Según Aristóteles, los esclavos carecen de razón. Dos mil años después, estas palabras iban a estar presentes en la Controversia de Valladolid (1550), donde se discutió sobre la condición humana o infrahumana de los indios americanos. Ginés de Sepúlveda, contrincante de Bartolomé de las Casas en esa disputa, muy versado en Aristóteles, defiende la tesis de que es necesario "someter por las armas a aquellos cuya condición natural es que deben obedecer a otros". Las Casas se encrespa, pero la idea de las diferencias radicales entre los hombres está tan extendida, que él mismo utiliza un argumento disparatado: Es verdad, dice, que existen infrahombres, pero no habitan en los trópicos, donde se encuentran los indios, sino cerca de los polos, o en el horno ecuatorial de donde vienen los negros "feos, bestiales y crueles."

La esclavitud se consideraba así una institución de derecho natural.
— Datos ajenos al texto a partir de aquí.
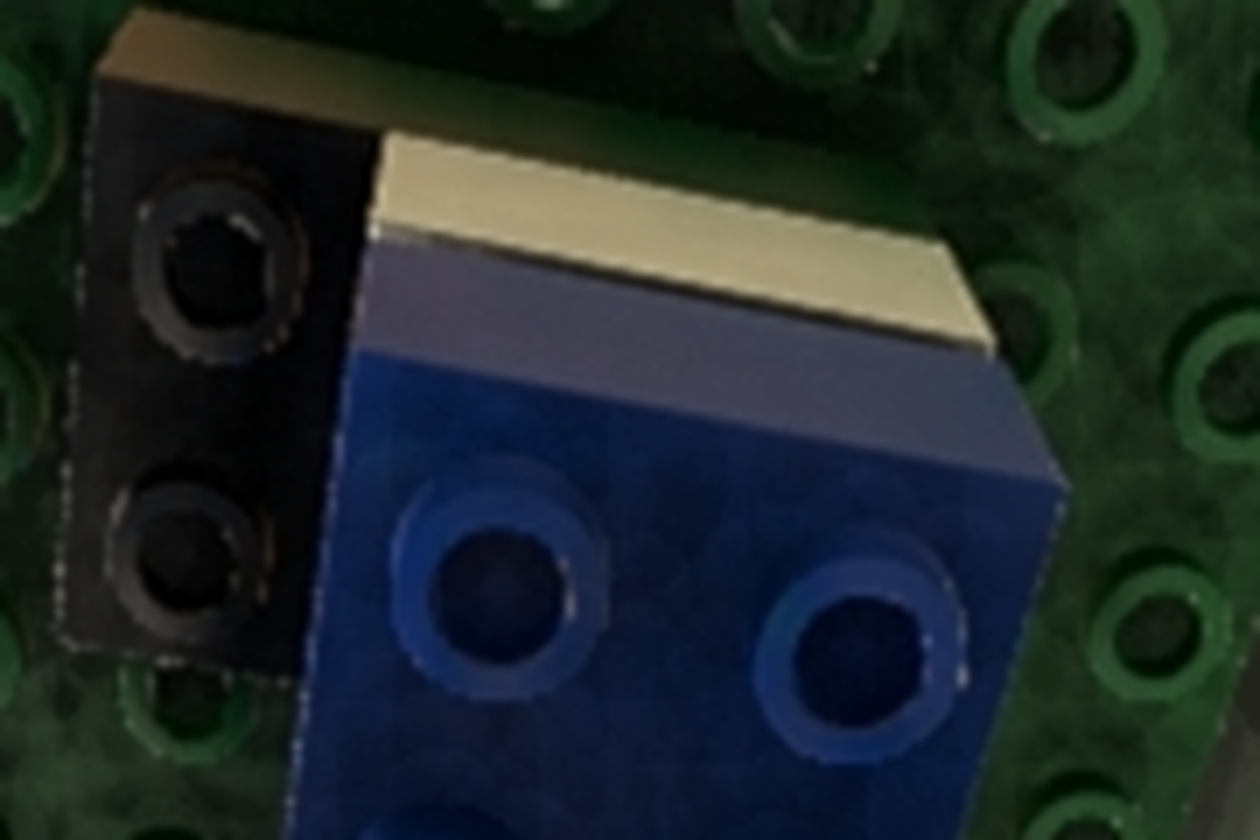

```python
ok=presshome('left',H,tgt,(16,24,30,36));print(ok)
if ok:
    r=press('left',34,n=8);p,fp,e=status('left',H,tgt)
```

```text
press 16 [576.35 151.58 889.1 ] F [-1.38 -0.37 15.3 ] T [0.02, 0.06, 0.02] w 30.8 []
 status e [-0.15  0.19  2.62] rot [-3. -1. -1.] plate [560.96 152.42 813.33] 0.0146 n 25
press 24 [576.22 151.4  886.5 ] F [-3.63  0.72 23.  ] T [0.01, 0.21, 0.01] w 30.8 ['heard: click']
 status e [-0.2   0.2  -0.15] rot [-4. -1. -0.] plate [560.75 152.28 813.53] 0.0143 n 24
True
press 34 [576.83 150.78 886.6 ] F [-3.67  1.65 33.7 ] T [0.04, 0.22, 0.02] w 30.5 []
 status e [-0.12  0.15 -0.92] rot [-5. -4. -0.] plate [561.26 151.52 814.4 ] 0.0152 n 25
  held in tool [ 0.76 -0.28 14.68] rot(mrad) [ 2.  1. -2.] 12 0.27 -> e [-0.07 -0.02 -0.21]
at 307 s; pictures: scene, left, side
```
Había existido siempre y siempre existiría. Era pues conveniente para los esclavos estar sometidos. Luis XIII de Francia, en un principio hostil al tráfico negrero, sólo se avino a admitirlo "cuando se le arguyó que era un medio infalible y único de inspirar a los africanos el culto al verdadero Dios". En 1837, Harriet Martineau recogía el testimonio de un joven propietario de esclavos, afirmando que "si se demostrase que los negros son algo más que un eslabón entre el hombre y el animal, el resto se desprende por sí solo y él tendría que liberar a todos los suyos."

Terminar con esta trata se convirtió en una larguísima tarea de tres siglos, en la que hubo que domeñar intereses, cambiar las creencias, excitar la compasión, maniobrar políticamente. El ambiente nos intoxica a todos y nos hace colaboracionistas por dejadez.

La historia de la abolición de la esclavitud tiene que recordar a las víctimas, sus resistencias, sus rebeldías, su desesperación y su valor. Y también a los hombres libres y generosos que se comprometieron en su ayuda, a veces con riesgo de sus vidas.